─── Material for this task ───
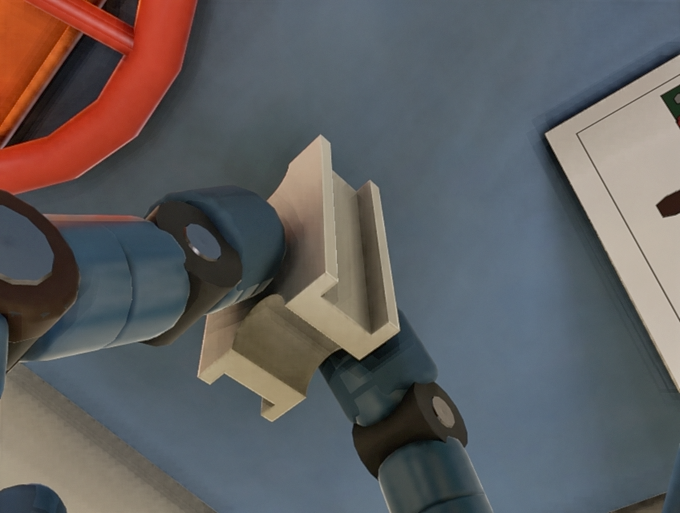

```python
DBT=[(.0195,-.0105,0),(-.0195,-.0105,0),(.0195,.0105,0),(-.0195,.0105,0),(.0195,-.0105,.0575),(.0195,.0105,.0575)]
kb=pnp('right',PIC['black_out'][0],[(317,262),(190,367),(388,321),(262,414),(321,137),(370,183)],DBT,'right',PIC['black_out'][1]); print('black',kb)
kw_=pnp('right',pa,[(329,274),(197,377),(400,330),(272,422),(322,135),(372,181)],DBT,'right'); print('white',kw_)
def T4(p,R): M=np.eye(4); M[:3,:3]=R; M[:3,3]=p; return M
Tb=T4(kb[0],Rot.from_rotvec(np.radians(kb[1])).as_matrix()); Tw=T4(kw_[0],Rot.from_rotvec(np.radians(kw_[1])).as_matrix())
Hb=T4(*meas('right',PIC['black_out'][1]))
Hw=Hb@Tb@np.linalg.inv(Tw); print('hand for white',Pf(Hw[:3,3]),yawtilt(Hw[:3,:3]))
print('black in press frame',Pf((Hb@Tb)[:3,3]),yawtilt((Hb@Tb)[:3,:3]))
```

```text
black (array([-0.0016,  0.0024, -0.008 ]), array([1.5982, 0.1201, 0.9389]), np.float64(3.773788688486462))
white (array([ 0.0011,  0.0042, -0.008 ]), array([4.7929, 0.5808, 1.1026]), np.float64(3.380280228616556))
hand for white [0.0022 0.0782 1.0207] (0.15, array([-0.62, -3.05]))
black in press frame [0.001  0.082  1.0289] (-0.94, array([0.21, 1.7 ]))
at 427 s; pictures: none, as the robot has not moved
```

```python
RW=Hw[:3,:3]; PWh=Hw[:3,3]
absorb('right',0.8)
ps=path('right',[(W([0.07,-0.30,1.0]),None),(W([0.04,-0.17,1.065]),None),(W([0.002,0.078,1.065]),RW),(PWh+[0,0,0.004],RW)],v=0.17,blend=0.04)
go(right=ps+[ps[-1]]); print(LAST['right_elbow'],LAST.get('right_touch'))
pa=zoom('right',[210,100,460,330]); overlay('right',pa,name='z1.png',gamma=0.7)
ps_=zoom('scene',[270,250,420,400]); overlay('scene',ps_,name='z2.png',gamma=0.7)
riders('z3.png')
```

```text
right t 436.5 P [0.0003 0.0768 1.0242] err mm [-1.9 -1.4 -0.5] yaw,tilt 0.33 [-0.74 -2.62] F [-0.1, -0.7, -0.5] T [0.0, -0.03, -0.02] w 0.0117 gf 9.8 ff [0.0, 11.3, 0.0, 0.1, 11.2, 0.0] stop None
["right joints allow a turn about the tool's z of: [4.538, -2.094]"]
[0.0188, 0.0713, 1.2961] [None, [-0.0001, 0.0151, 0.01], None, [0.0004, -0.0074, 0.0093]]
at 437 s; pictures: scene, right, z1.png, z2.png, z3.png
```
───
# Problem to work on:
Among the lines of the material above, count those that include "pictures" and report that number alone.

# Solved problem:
2